4. "Güzelim."

30 1 0
                                    

    Bu yaz her şey güzel olacaktı, mutlu olacaktım. Ne yazık ki öyle olamadı. Tam Sophia ve Dylan olayından kurtulmuşken şimdi daha beter birisiyle uğraşmak zorunda kalmıştım. Liam Andrews. Adını duymaktan bile korktuğum yakışıklı pislik.

-

    Liam'ın attığı korkutucu "Benden kurtulamayacaksın hanımefendi" mesajı beni tedirgin etse de bana istese de bir şey yapamaz diye düşünerek kendimi teselli etmeye çalışıyordum ancak ertesi gün beni arayıp zorla sahile çağırınca ondan gerçekten de kurtulamayacağımı anladım. Bu da tedirgin olmak için fena bir sebep değildi bence.

Beni sahile çağırdığı gün hiç gidesim yoktu, hakkımda yalan söyleyip beni rezil etmeye çalışan biriyle de buluşmak gibi bir niyetim yoktu açıkçası, ta ki kapımın önüne gelip de beni evden zorla çıkarmasına kadar.

    "Liam ne yaptığını sanıyorsun? Ben seninle hiçbir yere gelmem!"

    "Geleceksin Ashley, seninle sadece biraz konuşacağız o kadar. Kötü bir niyetim yok."

    "Eminim öyledir."

    Ne kadar direnip ondan kurtulmaya çalışsam da yine de beni zorla arabasına bindirmeyi başardı. Arabanın içine zorla oturduğumda ona "Bana hiçbir şey yapamazsın," dercesine bir bakış attım ve önüme döndüm.

    Sahile doğru giderken gözüm bir ara Liam'a doğru kaydı. Her zamanki gibi dağınık çikolata rengi saçları, güneşte parlayan ela gözleri ve kolundaki küçük ama çekici, tam olarak anlam veremediğim dövmesiyle insanı elinde olmadan kendine çekiyordu. Tam onu psikopat gibi incelerken onun da bakışları beni buldu, göz göze geldik.

    "Sen beni mi süzüyorsun?" diye sordu alaycı bir ses tonuyla.

    "Saçmalama, öküz."

    "Öküz mü dedin sen bana?"

    "Evet, öküzün tekisin çünkü."

  "Hayır güzelim.

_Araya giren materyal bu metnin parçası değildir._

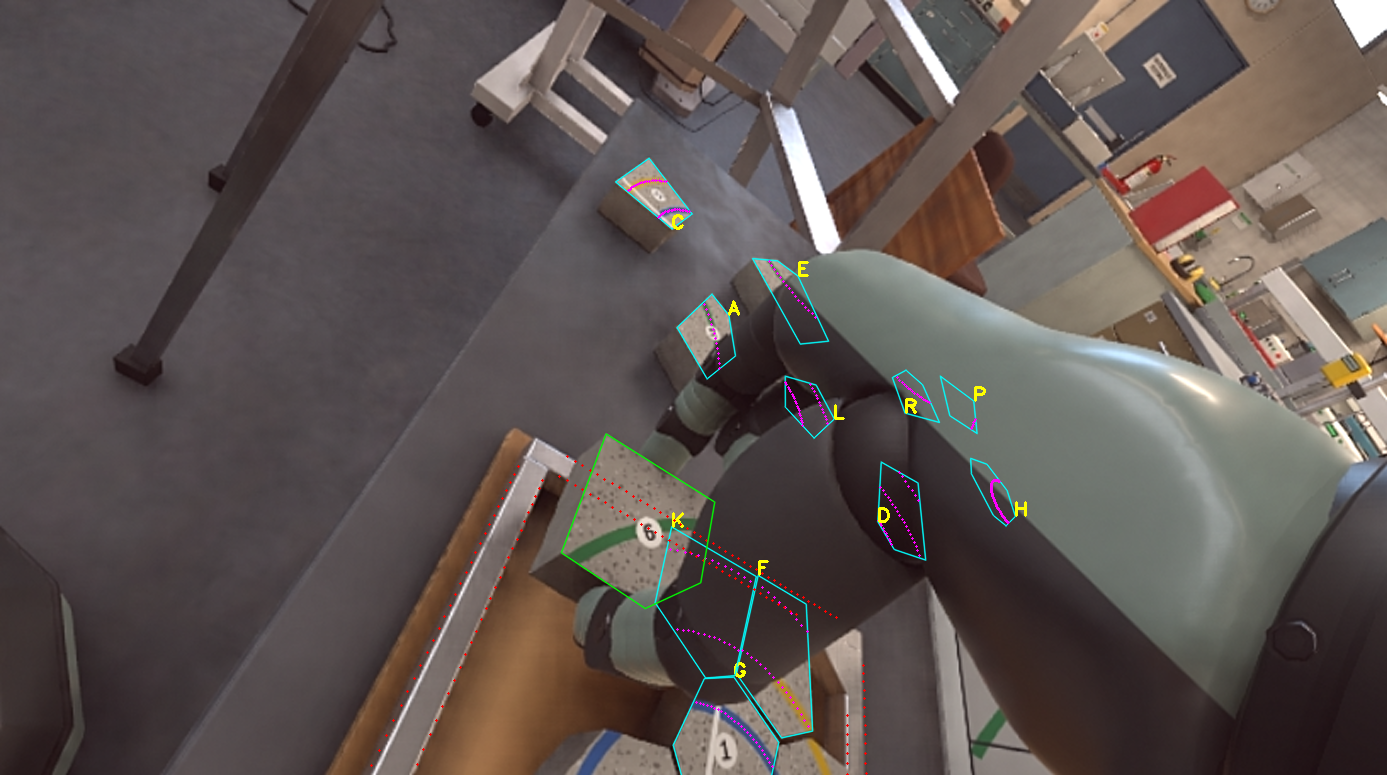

Aslında öküz olduğumu söylerken aklından ne kadar yakışıklı ve mükemmel olduğumu geçiriyorsun biliyorum," dedi sinir bozucu bir şekilde sırıtarak.

    "Bana güzelim deme."

    "Nasıl istersen güzelim."

    "Güzelim. Deme. Dedim."

    Sanki beni sinirlendirmek çok hoşuna gidiyordu, aptal.

   Bir süre daha birbirimizle atıştıktan sonra nihayet sahile vardık. Kimseler yoktu, zaten buraya genelde çok az kişi gelirdi. Terk edilmiş bir kıyıyı andırıyordu, oysa muhteşem bir yerdi. Liam'ın da benim gibi denizi bir süre hayranlıkla seyrettiğini fark ettim.

    "Ee, neden getirdin beni buraya?" diye sordum sabırsızlıkla.

    "Ben senden özür dilemek istiyordum sadece."

   "Sen ve özür dilemek? İlginç." Şaşırmıştım, beni buraya bir kötülük daha yapmak için çağırdı sanmıştım ama öyle değilmiş meğer.

   "Bak, ben çok büyük bir aptallık yaptım. Hep yapıyorum. Sürekli insanlara kötü davranıyorum, neden böyle biri olduğuma dair hiçbir fikrim yok. Kötü, bencil ve senin de dediğin gibi öküz tekiyim. Ama ben böyle biri olmak istemiyorum, değişmek istiyorum. Ve nedense içimdeki ses benim düzelmem için yardımcı olabilecek en iyi kişinin sen olduğunu söylüyor."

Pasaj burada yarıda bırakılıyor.